Photo courtesy of realpowermaxingoutongodslove.com.
“When feelings of guilt and condemnation arise, press through them in faith and say, ‘I don’t care how I feel. I have been forgiven!'” –Joyce Meyer, Never Give Up.
For most of my life, guilt, condemnation, and shame have taken it over. For a long, long time, I did not know why. I mean, I’ve done bad things – I’ve made plenty of mistakes and unfortunately, have regrets too.
But of all the events in my life, it’s the things that were done to me that I believed were worse than anything I’d ever done. How crazy ridiculous is that?
Photo courtesy of robertluisrabello.com. Do you condemn yourself?
People have told me that although I’ve been forgiven by others, I have not done a good job 0f forgiving myself. That’s where the shame, guilt, and condemnation come from, I think. These feelings about ourselves are so natural, aren’t they? But what purpose do they serve?
Some say we should not feel guilt at all. I don’t believe that. A certain amount of guilt and shame propel us into change. Condemnation can convict us. But where is the line?
I’d say where these three feelings take over your life. When you become more focused on them than on positive things; when they are a constant background theme song in your mind.
Guilt, condemnation, and shame have made me selfish, controlling, angry, frustrated, and hard to get along with. It has caused constant unease in my life, not to mention lots of anxiety and fear. I have been ashamed of my life – not to confuse with where I come from, the kind of parents I have, or what was done to me – I have been ashamed of what I have made of my life.
Photo courtesy of miceheight.blogspot.com. Is shame a constant struggle for you? How can you escape it?
I was told, often enough that it stuck, that I would “never amount to anything” because of my behavior. I understand why that was said – my behavior wasn’t great sometimes. And it wasn’t said to me out of hatred. Lots of parents think all their kids are the same – they should be treated the same, should be punished the same, and should have the exact same expectations placed upon them. But kids are different, just as all adults are different! They react to the same situations in different ways. They react to punishment and expectations in different ways. They won’t all be straight-A students, homecoming queens, quarterbacks, or popular. They don’t have the same personalities, and should be carefully monitored to find out what works in their lives.

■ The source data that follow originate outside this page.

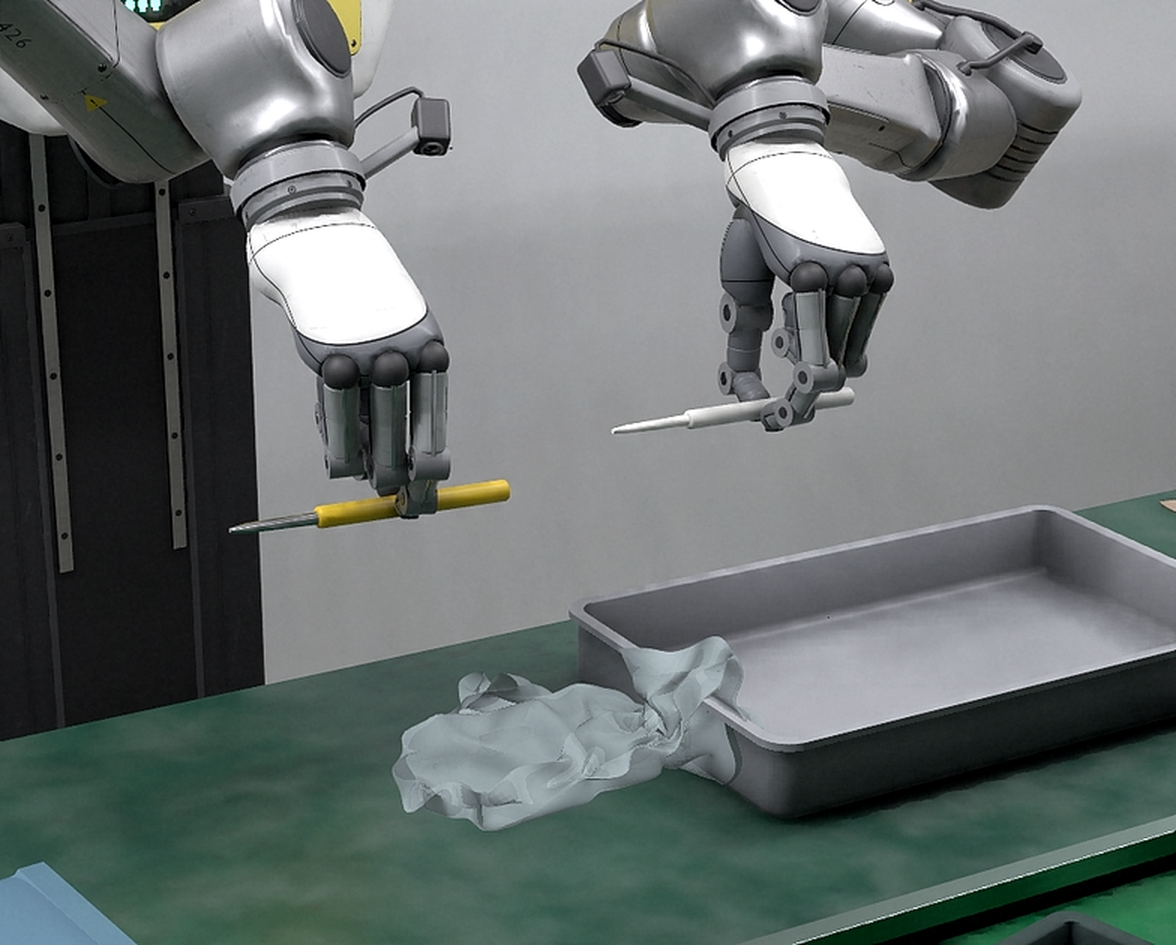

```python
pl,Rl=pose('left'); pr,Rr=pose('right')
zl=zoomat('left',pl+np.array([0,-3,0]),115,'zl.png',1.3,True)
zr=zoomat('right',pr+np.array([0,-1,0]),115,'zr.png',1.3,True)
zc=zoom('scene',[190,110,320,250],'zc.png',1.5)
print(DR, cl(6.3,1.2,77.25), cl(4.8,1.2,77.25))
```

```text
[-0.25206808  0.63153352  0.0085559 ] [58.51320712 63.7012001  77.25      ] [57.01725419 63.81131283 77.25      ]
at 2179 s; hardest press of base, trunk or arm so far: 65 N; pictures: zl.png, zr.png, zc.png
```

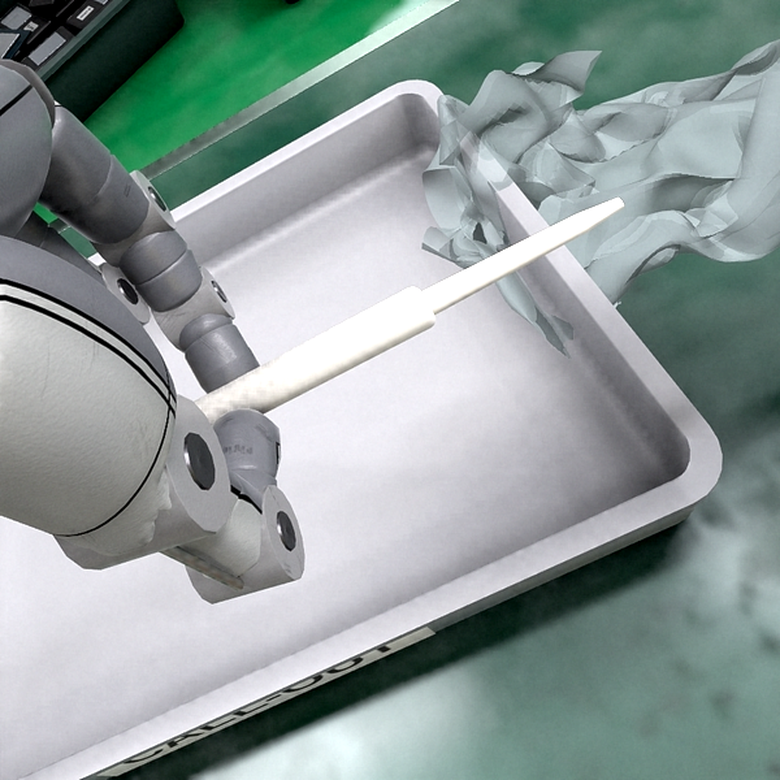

Whenever I failed, I used to hear those words in my mind. They did, indeed, become a self-fulfilling prophecy! But that was my own weakness, and not to be confused with the fault of my parents, because at some point in our lives we do become adults, after all. We do have to figure out our own lives, and make our own decisions, and quit blaming our mistakes on others.
Having God’s love in your life makes a world of difference when it comes to condemning thoughts and feelings. I’d say that Christian maturity is realizing God is the one we should be worried about; not our parents, our bosses, our spouses, etc. He is the one we should be getting our expectations from. You know that if you do that, the rest will fall into place.